Valentino Rossi in questi anni è stato l’oggetto del desiderio di giornalisti e fotografi. Di lui conosciamo l’immagine idealizzata che i media ci restituiscono ogni giorno: quella del pluri-campione del mondo che non molla mai, ma chi è l’uomo che si nasconde sotto il casco? Nonostante gli aggettivi sensazionalistici di sorta che spesso vengono rilanciati sulla testata di turno, infatti, il Dottore resta un essere umano, con i suoi pregi e le sue fragilità.

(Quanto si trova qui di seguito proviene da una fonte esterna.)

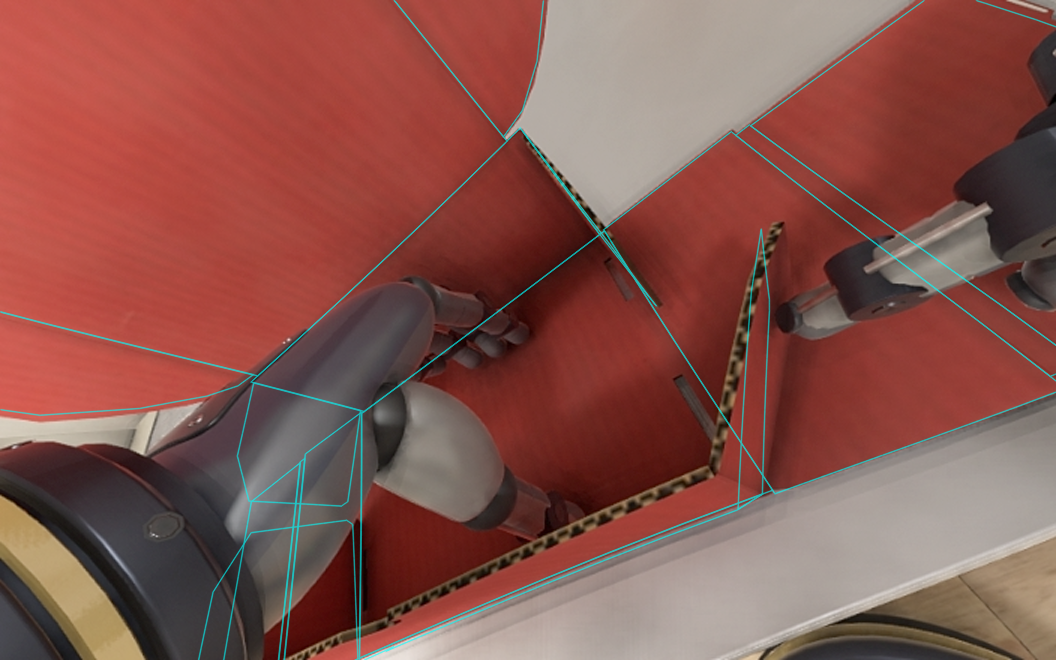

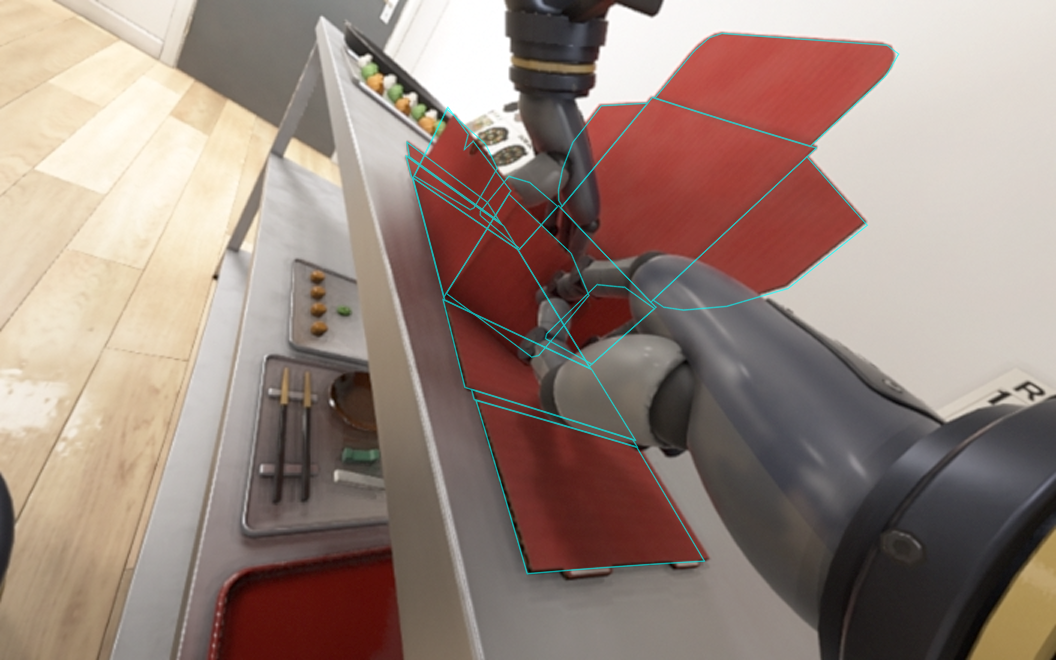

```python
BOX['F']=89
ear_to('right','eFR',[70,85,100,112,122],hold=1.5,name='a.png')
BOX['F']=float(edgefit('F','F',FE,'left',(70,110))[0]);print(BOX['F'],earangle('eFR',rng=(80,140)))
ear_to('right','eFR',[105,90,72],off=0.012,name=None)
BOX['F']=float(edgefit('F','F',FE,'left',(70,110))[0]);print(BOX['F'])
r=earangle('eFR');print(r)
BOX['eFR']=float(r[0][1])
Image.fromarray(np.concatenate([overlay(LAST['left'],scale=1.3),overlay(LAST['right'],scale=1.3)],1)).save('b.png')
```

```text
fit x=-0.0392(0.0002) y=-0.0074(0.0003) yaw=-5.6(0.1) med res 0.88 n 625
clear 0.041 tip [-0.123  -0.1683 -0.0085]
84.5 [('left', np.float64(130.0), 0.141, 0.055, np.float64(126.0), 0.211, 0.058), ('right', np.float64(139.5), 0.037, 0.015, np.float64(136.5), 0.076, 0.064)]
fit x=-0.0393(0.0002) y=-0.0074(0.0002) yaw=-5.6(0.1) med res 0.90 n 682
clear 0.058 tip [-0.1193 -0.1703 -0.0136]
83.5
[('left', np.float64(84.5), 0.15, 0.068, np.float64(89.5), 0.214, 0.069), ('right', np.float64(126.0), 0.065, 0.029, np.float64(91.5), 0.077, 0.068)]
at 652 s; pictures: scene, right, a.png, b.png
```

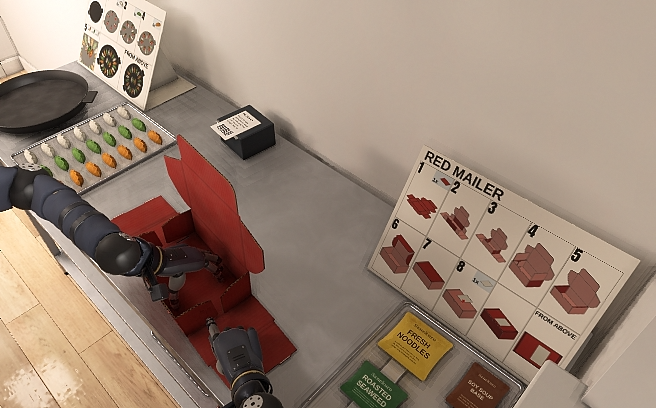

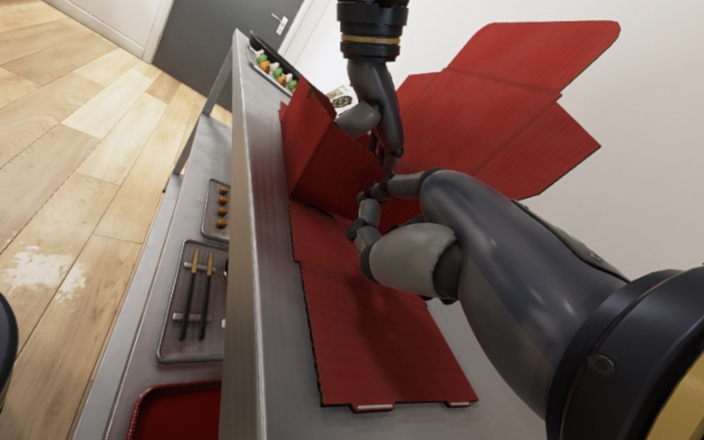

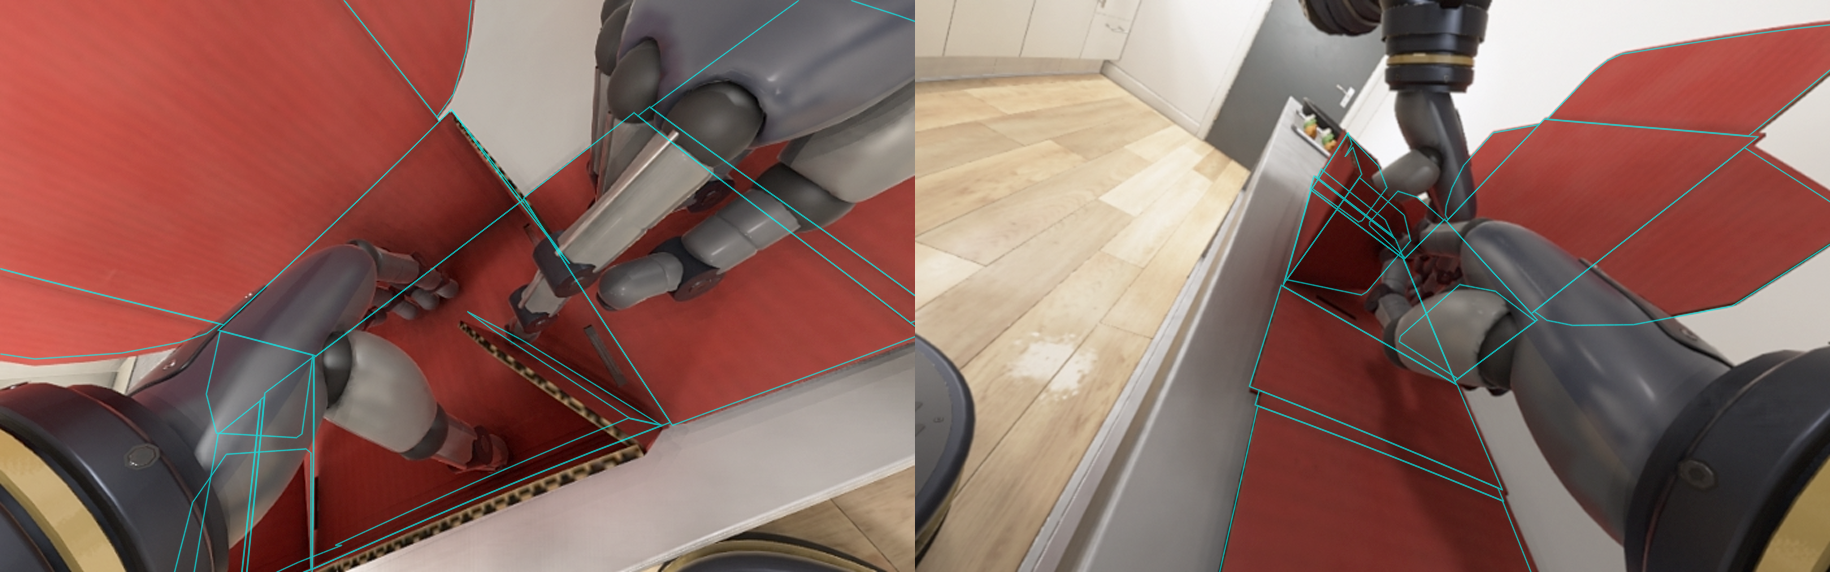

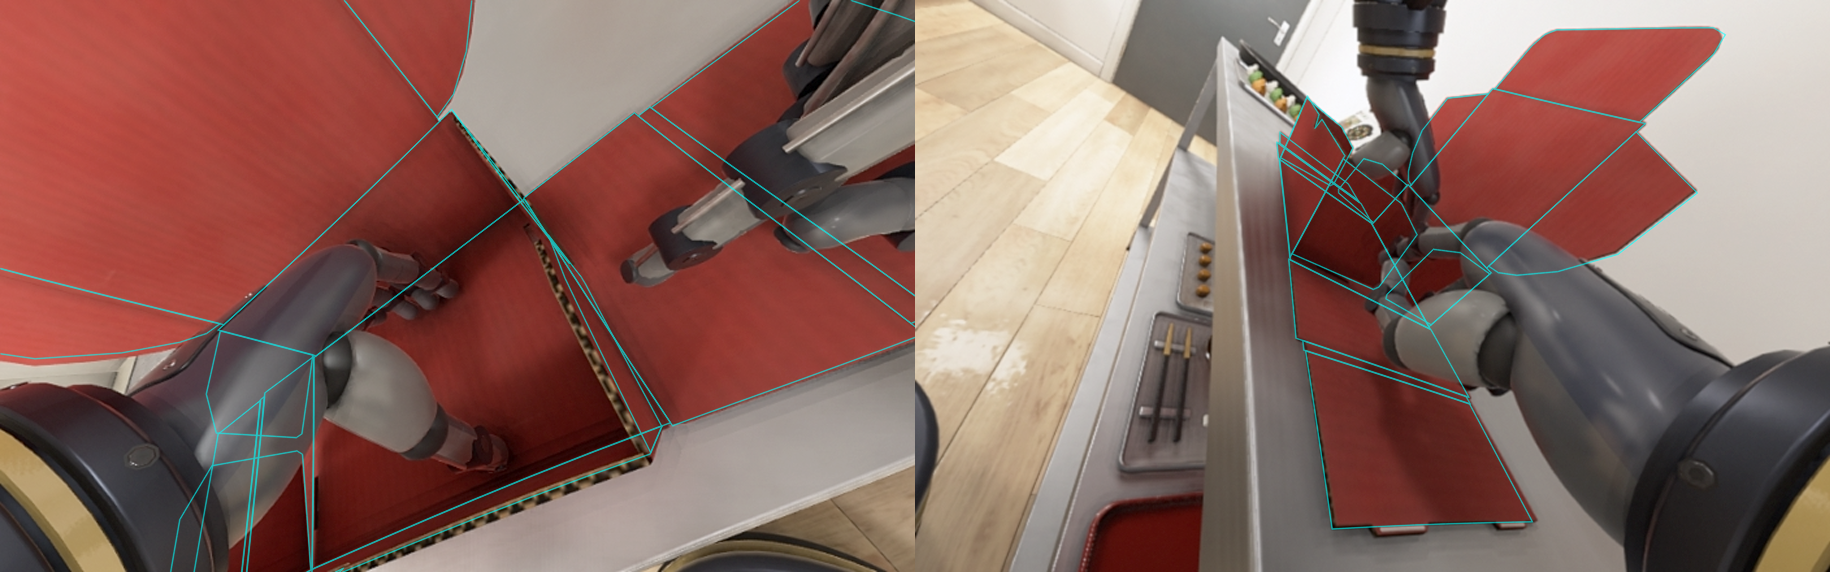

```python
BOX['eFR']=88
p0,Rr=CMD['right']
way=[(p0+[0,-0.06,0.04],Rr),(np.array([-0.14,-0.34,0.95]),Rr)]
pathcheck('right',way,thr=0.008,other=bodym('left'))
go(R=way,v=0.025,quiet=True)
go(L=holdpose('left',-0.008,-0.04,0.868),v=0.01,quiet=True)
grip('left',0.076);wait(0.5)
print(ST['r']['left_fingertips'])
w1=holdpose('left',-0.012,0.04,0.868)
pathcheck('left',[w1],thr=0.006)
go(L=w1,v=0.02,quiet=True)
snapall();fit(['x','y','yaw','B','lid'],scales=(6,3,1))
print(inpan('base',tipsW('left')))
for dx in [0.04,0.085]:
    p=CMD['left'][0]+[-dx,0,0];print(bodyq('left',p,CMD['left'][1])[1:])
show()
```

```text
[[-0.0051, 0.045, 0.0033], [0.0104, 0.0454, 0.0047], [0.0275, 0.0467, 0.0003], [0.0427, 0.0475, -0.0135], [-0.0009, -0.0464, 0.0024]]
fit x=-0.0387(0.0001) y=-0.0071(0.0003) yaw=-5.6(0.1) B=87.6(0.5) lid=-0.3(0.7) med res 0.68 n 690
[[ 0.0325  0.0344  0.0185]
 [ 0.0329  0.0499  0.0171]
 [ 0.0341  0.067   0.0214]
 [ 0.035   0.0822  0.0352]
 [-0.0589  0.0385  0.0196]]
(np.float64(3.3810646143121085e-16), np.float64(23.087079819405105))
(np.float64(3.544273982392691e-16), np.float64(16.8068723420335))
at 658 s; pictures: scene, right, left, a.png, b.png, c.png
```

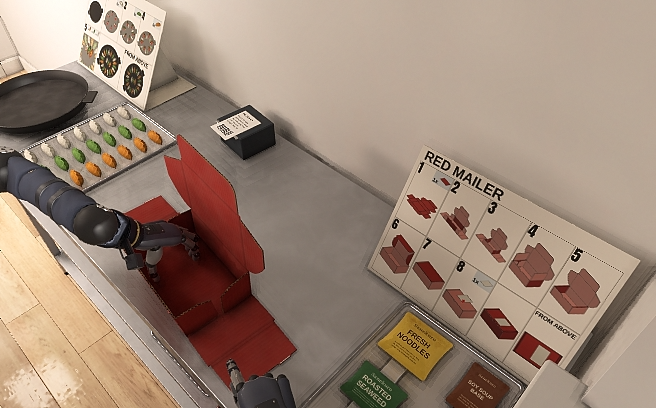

Provando a scavare in questi 22 anni di Motomondiale, tra vecchie interviste e parole lasciate al caso si possono ritagliare i pezzi di un puzzle che ci restituisce l’immagine del Valentino Rossi uomo. Il Dottore ad esempio è molto superstizioso, basta osservarlo in un paio di Gran Premi per capire che alcuni gesti vengono ripetuti in fotocopia, quasi a voler dare un segnale alla Dea Bendata della sua presenza su quel tracciato.

Tante manie e una sola paura

Come tutti gli esseri umani anche Valentino Rossi ha le proprie manie ed una di queste è senza dubbio l’ordine. Più di una volta, infatti, ha dichiarato di passare gran parte del tempo libero a rassettare casa perché non sopporta vedere cose fuori posto. Questa mania la possiamo vedere anche in pista, chi lo conosce bene sa che nei weekend di gara non lascia mai nulla al caso e cura ogni piccolo dettaglio.

Valentino Rossi però è anche molto pigro, ama dormire fino a tardi quando non ci sono gare o allenamenti ed è un accanito appassionato di calcio, è tifoso dell’Inter e apprezza Ronaldo come calciatore. Uno dei suoi film preferiti è The Blues Brothers.

Nonostante giri il mondo il Dottore è anche rimasto un accanito fan della pasta e quando può se la fa preparare dai suoi uomini di fiducia in Yamaha. Vale inoltre è molto legato ai suoi simboli: il Sole, la Luna, la tartaruga, il giallo e il 46 e non se ne separa mai.

Per quanto concerne, invece, la sua paura più grande paura, Rossi, come ognuno di noi, ha il terrore di doversi reinventare e smettere con le moto e allo stesso tempo ha voglia di farlo nel modo più bello possibile. Proprio per questo probabilmente è così titubante riguardo al suo rinnovo.

Un po’ come avvenuto con Totti anche Valentino ha paura di quello che il futuro lontano dalla MotoGP gli riserverà. Naturalmente tutto questo è normale perché in fondo sotto quel casco c’è solo un uomo con le sue fobie e fragilità, un uomo che da 22 anni gioca a fare il supereroe.